After relentless prodding from most of my social circles to watch the Netflix series Squid Game, I gave in already and opened the page on my app. I pause in awe realizing that underneath that little white “play” button is the success of more than 20 years worth of meticulously orchestrated strategies.
I look around and K-pop is amazingly everywhere: media, food, fashion, and now in the UN assembly. Korean culture is ablaze, even brighter in this pandemic, while the Philippine cultural industries are struggling to fan their own dimming embers.
How did K-culture do it? This Korean wave did not happen spontaneously. After the Asian Financial crisis of 1997, then president Kim Dae-Jung identified strategies that would solve Korea’s image problem and create new industries on top of traditional manufacturing. He invested in two economic drivers: information technology and culture.
In 2009, the Korea Creative Content Agency (KOCCA) was established to efficiently support the growth of the cultural industry. Brilliant minds from the public and private sectors gathered to revolutionize strategies for developing and distributing K-culture. Their thoughtful collection and analysis of market data guide business plans to attract people locally and overseas.

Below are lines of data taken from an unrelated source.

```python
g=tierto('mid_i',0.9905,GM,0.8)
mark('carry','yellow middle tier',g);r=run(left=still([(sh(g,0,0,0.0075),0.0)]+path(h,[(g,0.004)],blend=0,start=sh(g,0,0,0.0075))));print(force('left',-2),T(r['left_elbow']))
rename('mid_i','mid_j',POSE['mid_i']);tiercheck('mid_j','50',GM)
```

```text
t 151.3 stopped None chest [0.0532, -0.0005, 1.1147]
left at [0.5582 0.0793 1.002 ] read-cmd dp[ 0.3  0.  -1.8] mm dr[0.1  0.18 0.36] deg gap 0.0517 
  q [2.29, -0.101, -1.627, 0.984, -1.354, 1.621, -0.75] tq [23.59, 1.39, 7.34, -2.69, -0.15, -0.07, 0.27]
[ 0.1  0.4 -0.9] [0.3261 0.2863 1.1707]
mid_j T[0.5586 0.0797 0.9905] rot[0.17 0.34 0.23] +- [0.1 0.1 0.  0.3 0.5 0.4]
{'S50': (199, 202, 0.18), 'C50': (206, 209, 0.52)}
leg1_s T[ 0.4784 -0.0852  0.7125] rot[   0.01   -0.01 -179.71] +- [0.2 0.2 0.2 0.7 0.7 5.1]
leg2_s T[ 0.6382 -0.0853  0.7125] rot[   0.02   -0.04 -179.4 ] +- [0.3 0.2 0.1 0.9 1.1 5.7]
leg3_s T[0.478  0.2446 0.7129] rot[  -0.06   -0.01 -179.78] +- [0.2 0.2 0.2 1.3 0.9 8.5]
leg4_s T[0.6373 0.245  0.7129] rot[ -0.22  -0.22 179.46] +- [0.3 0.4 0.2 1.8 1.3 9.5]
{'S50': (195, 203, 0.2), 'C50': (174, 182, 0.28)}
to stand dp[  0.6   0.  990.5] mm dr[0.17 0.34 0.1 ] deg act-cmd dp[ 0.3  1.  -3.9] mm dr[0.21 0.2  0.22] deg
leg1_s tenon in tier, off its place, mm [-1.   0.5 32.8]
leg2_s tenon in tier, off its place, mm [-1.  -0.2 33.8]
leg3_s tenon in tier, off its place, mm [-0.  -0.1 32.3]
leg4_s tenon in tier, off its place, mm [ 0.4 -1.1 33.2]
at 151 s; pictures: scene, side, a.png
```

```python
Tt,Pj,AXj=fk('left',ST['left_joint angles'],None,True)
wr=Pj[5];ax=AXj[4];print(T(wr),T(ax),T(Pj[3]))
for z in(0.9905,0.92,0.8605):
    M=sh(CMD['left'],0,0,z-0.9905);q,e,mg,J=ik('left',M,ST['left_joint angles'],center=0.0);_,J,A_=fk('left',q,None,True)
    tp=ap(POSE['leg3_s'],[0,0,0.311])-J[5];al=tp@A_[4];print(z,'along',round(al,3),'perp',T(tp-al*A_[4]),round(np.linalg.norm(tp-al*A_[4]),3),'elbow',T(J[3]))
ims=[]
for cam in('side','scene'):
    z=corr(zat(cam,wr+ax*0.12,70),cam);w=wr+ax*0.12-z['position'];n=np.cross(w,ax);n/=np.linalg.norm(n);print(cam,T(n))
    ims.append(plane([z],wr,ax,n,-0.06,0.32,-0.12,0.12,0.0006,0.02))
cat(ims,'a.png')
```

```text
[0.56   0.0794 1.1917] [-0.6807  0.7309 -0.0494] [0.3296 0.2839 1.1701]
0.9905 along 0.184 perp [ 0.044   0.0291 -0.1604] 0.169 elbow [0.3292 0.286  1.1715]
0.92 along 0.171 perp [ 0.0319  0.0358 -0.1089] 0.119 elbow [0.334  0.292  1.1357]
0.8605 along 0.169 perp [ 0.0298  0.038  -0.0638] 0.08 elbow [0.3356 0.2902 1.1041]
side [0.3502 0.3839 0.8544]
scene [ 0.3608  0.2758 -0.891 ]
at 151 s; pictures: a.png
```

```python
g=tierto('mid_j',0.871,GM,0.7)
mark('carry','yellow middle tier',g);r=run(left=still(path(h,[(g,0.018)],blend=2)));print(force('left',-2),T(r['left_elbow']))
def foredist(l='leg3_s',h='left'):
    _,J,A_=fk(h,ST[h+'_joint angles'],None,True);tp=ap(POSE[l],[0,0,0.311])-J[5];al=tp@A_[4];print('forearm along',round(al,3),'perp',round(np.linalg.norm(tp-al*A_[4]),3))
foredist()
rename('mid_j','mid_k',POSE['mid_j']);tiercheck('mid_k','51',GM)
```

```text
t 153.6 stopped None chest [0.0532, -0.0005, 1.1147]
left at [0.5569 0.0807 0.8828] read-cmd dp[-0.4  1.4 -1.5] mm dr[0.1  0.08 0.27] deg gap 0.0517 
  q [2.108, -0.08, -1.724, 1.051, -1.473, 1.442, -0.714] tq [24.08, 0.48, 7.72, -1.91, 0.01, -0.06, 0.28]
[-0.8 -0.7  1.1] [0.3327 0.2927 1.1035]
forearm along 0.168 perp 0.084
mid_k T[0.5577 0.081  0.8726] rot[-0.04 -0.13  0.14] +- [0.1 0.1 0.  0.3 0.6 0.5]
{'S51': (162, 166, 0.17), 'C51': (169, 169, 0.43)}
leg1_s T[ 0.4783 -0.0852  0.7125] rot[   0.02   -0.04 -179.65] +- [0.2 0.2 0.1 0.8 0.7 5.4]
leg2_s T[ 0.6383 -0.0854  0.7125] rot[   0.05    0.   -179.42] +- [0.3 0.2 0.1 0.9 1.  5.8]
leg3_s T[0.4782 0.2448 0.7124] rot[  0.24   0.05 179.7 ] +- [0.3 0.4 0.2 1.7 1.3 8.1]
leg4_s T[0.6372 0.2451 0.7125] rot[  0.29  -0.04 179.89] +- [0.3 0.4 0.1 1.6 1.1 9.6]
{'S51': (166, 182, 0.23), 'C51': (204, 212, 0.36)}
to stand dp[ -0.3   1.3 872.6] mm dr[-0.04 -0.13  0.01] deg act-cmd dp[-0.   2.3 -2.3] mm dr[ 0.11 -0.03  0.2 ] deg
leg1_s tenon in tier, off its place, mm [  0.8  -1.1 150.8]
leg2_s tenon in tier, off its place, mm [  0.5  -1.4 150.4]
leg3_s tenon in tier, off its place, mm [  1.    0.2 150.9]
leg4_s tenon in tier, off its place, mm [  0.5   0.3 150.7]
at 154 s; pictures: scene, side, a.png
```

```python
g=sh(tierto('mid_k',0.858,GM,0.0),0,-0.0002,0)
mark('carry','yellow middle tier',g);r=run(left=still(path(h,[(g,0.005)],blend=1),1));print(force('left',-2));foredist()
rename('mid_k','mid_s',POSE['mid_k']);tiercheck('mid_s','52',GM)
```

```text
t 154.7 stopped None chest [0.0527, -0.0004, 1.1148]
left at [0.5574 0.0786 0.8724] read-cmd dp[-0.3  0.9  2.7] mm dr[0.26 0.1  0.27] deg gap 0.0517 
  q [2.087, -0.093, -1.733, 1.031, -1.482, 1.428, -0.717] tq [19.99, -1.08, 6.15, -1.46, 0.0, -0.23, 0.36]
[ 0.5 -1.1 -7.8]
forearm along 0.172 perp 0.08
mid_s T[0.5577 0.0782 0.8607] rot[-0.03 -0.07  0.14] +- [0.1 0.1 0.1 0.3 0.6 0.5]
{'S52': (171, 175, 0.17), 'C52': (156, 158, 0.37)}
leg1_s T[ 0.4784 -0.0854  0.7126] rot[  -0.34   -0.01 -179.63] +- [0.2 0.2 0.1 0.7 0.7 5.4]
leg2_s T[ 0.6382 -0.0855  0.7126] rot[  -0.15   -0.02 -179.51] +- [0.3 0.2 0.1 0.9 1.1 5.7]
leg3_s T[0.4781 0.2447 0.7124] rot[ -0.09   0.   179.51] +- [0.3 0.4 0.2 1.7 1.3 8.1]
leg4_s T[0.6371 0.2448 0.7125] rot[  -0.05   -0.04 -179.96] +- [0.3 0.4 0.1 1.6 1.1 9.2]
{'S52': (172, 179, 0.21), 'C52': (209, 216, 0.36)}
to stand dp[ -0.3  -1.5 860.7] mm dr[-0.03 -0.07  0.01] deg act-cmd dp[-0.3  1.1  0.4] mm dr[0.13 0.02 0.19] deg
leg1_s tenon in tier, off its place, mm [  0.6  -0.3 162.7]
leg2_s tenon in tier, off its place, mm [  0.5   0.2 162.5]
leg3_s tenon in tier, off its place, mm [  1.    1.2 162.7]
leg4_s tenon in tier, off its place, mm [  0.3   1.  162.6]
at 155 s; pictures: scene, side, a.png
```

Korea’s leaders clearly did not waste this COVID crisis. Probably foreseeing the extended lockdown in 2021, they focused their efforts on online activities, while people were stuck at home. With an astounding 42.7 percent increase from the previous year’s budget, they rode the streaming wave and created a concert hall designed for virtual concerts. This was a big bet which they apparently won, because last June, a concert streamed by K-pop band BTS became the world’s biggest-earning online music event, with 1.33 million online viewers from 195 countries.
Culture is largely seen as monolithic and sacred, only meant to be revered inside a glass case in a museum, something no one should dare commodify.
Meanwhile, in the Philippines, the pandemic bared the systemic deficits of our cultural industries. Creative workers are forced to play the stereotype of angry, hungry artists suddenly in need of ayuda.
The cultural agencies are making the most of what they’re given, but the measly budgets are a glaring indication that many people view culture and art as independent from economic (read: important) concerns. Culture is largely seen as monolithic and sacred, only meant to be revered inside a glass case in a museum, something no one should dare commodify. This aversion to capitalist ideas comes naturally to a people with a long history of inequality and injustice. But business, itself, is not inherently evil.
If we want to advance, we have to acknowledge that there are multiple values in culture — and in its aliveness.
The concept of “cultural capital” was raised as early as 1998 in terms of heritage conservation during a meeting organized by the Getty Institute of Conservation. Cultural capital includes tangible or intangible assets that have separate economic and cultural values. It can exist in ideas, traditions, beliefs and customs shared by a community, and it also includes intellectual capital, like language, literature, music. Cultural capital appreciates and gives rise to a flow of goods and services over time, and thus requires investment and incurs risk.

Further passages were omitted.